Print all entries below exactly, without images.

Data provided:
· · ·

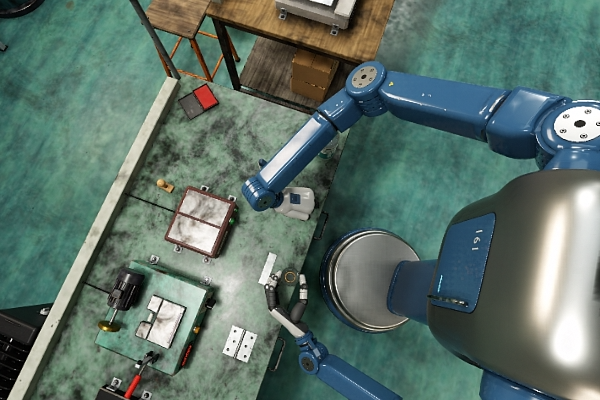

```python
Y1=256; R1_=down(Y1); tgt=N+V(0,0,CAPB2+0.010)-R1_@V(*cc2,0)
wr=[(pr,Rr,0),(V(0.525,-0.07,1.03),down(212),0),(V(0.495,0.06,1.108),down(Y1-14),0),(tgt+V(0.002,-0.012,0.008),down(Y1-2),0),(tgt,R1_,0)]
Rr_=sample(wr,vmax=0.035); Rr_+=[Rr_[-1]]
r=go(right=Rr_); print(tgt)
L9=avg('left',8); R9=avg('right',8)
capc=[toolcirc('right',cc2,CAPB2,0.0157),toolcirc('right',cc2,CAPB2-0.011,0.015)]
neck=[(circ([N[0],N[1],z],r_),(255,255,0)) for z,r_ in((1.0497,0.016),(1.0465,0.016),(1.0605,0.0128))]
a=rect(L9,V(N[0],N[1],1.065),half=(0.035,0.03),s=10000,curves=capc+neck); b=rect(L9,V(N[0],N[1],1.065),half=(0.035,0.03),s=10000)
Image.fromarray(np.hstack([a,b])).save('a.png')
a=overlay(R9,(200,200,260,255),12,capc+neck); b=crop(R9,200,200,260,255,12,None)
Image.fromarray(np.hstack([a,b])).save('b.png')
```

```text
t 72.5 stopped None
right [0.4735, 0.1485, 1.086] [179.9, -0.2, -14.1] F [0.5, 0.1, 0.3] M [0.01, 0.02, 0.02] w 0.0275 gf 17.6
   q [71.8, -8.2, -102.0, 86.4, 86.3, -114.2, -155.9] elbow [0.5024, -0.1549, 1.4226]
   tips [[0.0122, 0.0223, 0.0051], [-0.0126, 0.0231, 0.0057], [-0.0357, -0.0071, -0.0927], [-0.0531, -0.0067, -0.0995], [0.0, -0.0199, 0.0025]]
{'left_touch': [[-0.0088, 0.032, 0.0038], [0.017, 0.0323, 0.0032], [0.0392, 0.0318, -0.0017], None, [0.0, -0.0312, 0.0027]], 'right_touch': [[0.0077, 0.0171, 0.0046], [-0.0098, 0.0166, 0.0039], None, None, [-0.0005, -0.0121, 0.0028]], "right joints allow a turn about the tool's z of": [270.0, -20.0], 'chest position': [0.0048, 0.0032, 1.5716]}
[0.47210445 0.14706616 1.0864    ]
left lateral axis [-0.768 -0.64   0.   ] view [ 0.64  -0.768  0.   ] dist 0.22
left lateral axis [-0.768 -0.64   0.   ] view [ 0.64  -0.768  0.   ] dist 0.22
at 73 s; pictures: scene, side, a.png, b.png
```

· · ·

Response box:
```python
Y1=256; R1_=down(Y1); tgt=N+V(0,0,CAPB2+0.010)-R1_@V(*cc2,0)
wr=[(pr,Rr,0),(V(0.525,-0.07,1.03),down(212),0),(V(0.495,0.06,1.108),down(Y1-14),0),(tgt+V(0.002,-0.012,0.008),down(Y1-2),0),(tgt,R1_,0)]
Rr_=sample(wr,vmax=0.035); Rr_+=[Rr_[-1]]
r=go(right=Rr_); print(tgt)
L9=avg('left',8); R9=avg('right',8)
capc=[toolcirc('right',cc2,CAPB2,0.0157),toolcirc('right',cc2,CAPB2-0.011,0.015)]
neck=[(circ([N[0],N[1],z],r_),(255,255,0)) for z,r_ in((1.0497,0.016),(1.0465,0.016),(1.0605,0.0128))]
a=rect(L9,V(N[0],N[1],1.065),half=(0.035,0.03),s=10000,curves=capc+neck); b=rect(L9,V(N[0],N[1],1.065),half=(0.035,0.03),s=10000)
Image.fromarray(np.hstack([a,b])).save('a.png')
a=overlay(R9,(200,200,260,255),12,capc+neck); b=crop(R9,200,200,260,255,12,None)
Image.fromarray(np.hstack([a,b])).save('b.png')
```

```text
t 72.5 stopped None
right [0.4735, 0.1485, 1.086] [179.9, -0.2, -14.1] F [0.5, 0.1, 0.3] M [0.01, 0.02, 0.02] w 0.0275 gf 17.6
   q [71.8, -8.2, -102.0, 86.4, 86.3, -114.2, -155.9] elbow [0.5024, -0.1549, 1.4226]
   tips [[0.0122, 0.0223, 0.0051], [-0.0126, 0.0231, 0.0057], [-0.0357, -0.0071, -0.0927], [-0.0531, -0.0067, -0.0995], [0.0, -0.0199, 0.0025]]
{'left_touch': [[-0.0088, 0.032, 0.0038], [0.017, 0.0323, 0.0032], [0.0392, 0.0318, -0.0017], None, [0.0, -0.0312, 0.0027]], 'right_touch': [[0.0077, 0.0171, 0.0046], [-0.0098, 0.0166, 0.0039], None, None, [-0.0005, -0.0121, 0.0028]], "right joints allow a turn about the tool's z of": [270.0, -20.0], 'chest position': [0.0048, 0.0032, 1.5716]}
[0.47210445 0.14706616 1.0864    ]
left lateral axis [-0.768 -0.64   0.   ] view [ 0.64  -0.768  0.   ] dist 0.22
left lateral axis [-0.768 -0.64   0.   ] view [ 0.64  -0.768  0.   ] dist 0.22
at 73 s; pictures: scene, side, a.png, b.png
```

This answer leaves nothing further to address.